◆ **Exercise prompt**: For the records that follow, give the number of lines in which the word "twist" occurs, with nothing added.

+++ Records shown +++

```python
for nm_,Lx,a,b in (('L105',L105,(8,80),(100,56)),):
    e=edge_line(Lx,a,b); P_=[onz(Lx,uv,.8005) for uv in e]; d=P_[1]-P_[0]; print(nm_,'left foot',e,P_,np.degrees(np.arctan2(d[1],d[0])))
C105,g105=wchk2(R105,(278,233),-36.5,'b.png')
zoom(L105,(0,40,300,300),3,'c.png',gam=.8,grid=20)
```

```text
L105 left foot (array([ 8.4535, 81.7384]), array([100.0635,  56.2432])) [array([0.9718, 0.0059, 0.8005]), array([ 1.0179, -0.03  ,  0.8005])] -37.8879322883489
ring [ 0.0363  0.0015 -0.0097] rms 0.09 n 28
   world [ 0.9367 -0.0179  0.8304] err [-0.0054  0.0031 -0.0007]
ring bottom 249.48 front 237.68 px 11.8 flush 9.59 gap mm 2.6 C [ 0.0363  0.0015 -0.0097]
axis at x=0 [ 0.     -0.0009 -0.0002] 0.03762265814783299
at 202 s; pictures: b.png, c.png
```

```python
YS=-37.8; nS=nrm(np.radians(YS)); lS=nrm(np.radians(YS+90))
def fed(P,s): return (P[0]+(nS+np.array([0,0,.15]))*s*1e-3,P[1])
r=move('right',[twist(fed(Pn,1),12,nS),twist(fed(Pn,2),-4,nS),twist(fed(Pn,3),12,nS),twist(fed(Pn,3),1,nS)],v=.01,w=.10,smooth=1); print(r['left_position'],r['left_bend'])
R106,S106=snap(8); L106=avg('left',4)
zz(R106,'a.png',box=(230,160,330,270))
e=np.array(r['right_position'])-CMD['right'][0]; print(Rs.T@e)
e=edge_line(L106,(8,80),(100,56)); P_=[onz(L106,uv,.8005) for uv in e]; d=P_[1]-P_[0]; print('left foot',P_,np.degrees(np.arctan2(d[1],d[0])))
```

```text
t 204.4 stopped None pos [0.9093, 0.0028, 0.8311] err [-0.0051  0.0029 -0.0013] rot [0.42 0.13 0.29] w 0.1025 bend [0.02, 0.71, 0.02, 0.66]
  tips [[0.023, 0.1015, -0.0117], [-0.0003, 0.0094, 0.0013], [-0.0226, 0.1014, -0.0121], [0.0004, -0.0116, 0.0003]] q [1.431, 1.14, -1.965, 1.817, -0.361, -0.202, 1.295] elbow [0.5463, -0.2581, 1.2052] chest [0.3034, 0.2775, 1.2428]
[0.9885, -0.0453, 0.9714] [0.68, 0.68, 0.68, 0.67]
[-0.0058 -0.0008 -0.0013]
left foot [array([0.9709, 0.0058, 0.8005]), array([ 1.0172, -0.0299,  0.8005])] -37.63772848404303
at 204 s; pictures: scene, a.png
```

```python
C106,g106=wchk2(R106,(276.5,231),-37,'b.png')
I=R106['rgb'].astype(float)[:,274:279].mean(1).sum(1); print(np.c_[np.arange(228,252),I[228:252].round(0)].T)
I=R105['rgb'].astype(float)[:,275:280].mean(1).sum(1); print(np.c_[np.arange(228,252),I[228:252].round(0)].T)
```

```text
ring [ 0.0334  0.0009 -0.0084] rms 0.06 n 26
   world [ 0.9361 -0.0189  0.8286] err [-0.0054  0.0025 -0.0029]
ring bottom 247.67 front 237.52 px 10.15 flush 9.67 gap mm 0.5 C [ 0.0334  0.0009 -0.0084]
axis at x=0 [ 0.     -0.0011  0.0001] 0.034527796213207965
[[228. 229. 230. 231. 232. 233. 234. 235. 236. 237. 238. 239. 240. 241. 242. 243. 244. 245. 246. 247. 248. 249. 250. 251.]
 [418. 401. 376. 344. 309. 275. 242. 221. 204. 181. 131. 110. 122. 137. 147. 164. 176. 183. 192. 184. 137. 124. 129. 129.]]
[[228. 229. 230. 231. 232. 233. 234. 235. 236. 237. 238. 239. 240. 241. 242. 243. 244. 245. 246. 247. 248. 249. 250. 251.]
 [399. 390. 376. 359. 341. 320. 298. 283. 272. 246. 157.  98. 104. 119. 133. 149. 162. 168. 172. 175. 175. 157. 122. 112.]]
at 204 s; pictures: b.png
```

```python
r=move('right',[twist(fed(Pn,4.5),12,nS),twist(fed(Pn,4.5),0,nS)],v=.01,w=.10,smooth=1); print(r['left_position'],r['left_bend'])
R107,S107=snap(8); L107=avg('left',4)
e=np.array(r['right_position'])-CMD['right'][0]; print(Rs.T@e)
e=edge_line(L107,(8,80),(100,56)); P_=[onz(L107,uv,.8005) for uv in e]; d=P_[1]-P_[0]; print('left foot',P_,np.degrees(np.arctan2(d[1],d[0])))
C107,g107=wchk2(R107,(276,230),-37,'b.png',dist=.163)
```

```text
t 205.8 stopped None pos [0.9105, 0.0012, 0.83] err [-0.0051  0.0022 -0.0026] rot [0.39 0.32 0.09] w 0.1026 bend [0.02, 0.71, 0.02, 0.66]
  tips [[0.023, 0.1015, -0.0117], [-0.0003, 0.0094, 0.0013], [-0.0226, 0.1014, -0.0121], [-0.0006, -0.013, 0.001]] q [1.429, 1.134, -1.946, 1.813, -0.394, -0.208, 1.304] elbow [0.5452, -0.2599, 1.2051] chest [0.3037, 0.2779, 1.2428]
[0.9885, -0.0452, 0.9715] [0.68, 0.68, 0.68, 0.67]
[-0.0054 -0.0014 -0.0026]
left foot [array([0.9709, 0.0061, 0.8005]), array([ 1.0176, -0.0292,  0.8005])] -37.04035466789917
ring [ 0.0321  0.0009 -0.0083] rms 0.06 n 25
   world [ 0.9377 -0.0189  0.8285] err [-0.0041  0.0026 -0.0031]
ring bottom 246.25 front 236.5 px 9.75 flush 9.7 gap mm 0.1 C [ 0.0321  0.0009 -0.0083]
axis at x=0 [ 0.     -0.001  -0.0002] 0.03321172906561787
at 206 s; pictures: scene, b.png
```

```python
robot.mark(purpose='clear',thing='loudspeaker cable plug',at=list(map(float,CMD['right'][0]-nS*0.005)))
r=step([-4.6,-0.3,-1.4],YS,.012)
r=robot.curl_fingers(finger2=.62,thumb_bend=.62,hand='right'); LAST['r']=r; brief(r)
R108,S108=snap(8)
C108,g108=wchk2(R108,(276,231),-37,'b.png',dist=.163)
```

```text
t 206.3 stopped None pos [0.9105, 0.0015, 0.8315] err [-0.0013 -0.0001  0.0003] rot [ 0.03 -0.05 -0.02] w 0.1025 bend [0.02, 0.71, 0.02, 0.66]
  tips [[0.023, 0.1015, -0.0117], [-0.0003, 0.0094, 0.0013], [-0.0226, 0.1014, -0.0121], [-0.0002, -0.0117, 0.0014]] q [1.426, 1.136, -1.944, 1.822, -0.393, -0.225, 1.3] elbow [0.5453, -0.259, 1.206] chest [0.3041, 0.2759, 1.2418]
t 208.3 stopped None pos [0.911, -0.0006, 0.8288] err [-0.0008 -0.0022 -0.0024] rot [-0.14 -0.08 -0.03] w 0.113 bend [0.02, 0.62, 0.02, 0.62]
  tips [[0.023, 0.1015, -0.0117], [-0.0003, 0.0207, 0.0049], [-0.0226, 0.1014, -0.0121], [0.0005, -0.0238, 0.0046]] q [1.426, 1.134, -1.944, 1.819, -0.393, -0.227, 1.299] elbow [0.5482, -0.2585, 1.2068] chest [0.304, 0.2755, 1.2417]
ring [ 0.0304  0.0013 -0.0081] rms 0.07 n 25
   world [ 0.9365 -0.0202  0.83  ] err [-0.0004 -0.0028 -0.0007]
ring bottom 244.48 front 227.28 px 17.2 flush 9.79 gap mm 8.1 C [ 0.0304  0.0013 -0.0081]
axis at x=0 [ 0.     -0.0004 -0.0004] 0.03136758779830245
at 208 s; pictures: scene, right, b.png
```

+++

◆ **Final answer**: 2